Llevaban varias horas de viaje, y ya crecían sus esperanzas cuando, como si los malévolos dioses así lo hubiesen dispuesto, se produjo la intervención. Un persa les dio el alto, que resonó con fuerza en la noche. Un grito de alarma y después más gritos en un idioma que sonaba a oriental. Calgaco trazó un círculo con el brazo, haciendo girar a la pequeña formación; todos espolearon sus monturas. Por todas partes había ruido de cascos y tintineo de pertrechos, y en la retaguardia se oía el fragor de la persecución.

Máximo vio y también sintió la sólida línea negra de una flecha cuando el tiro pasó acelerándose e internándose en la noche. Un segundo más tarde oyó el silbido de una flecha rebasándolo. Por un instante se preguntó si se trataba de una flecha que no había visto o del sonido de la primera. Luego, encogiéndose de hombros para sacarse de la cabeza el germen de una idea mayor, se colgó el escudo a la espalda. Mientras cabalgaba el arma lo golpeaba dolorosamente en el cuello y la espalda. A tan corta distancia era probable que una flecha pudiera atravesar limpiamente las planchas de tilo, pero por alguna razón su peso e incomodidad hacían que se sintiese un poco mejor.

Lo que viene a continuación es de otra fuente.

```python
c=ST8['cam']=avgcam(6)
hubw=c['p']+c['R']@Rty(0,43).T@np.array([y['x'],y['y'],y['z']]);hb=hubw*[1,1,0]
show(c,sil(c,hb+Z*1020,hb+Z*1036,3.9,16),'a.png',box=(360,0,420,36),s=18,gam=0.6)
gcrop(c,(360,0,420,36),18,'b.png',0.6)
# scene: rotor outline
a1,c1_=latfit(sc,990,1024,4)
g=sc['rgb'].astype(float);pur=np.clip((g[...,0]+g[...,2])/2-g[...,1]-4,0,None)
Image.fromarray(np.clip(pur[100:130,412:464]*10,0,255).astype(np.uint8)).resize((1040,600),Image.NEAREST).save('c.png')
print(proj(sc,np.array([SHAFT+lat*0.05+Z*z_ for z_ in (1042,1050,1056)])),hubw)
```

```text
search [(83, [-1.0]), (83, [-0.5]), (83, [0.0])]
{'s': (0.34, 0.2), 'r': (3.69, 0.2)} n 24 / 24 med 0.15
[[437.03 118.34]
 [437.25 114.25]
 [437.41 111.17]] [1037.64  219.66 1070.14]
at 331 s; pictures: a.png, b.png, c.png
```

Continuaron galopando sobre llanuras pálidas y ondulantes, alrededor de montañas abruptas, rebasando viñas y huertos de frutales oscurecidos, atravesando aldeas quemadas y pasando junto a granjas abandonadas. Vadearon arroyos de montaña, con sus lechos pedregosos y una profundidad de caudal no superior a una pezuña de caballo.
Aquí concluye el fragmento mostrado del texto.